Thursday, April 21, 2011

dynamic string formatting using string.format and List<T>.Count()

I have to print out some PDFs for a project at work. Is there way to provide dynamic padding, IE. not using a code hard-coded in the format string. But instead based on the count of a List.

Ex.

If my list is 1000 elements long, I want to have this:

Part_0001_Filename.pdf... Part_1000_Filename.pdf

And if my list is say 500 elements long, I want to have this formatting:

Part_001_Filename.pdf... Part_500_Filename.PDF

The reason for this is how Windows orders file names.
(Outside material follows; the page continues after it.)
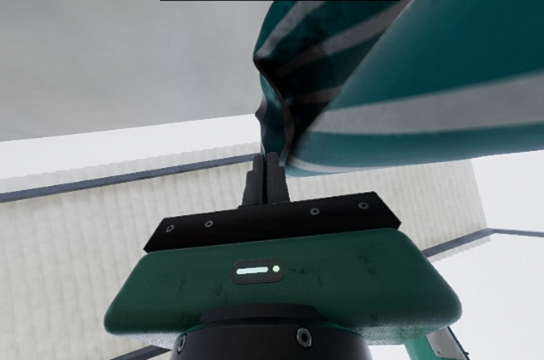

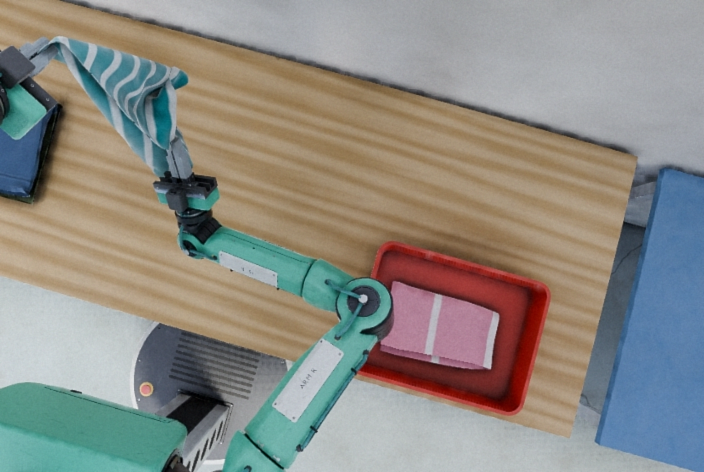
It sorts them alphabetically left-to-right or right-to-left, So I must use the leading zero, otherwise the ordering in the folder is messed up.

From stackoverflow
  • these two articles may help you

    Chris : Thanks for adding these, I've bookmarked them!
  • The simplest way is probably to build the format string dynamically too:

    static List<string> FormatFileNames(List<string> files)
    {
        int width = (files.Count+1).ToString("d").Length;
    
        string formatString = "Part_{0:D" + width + "}_{1}.pdf";
    
        List<string> result = new List<string>();
    
        for (int i=0; i < files.Count; i++)
        {
            result.Add(string.Format(formatString, i+1, files[i]));
        }
        return result;
    }
    

    This could be done slightly more simply with LINQ if you like:

    static List<string> FormatFileNames(List<string> files)
    {
        int width = (files.Count+1).ToString("d").Length;        
        string formatString = "Part_{0:D" + width + "}_{1}.pdf";
    
        return files.Select((file, index) => 
                                string.Format(formatString, index+1, file))
                    .ToList();
    }
    
    Chris : @Jon: Thanks very much for your help. I used your LINQ implementation to store the format string for each file in the list I've created.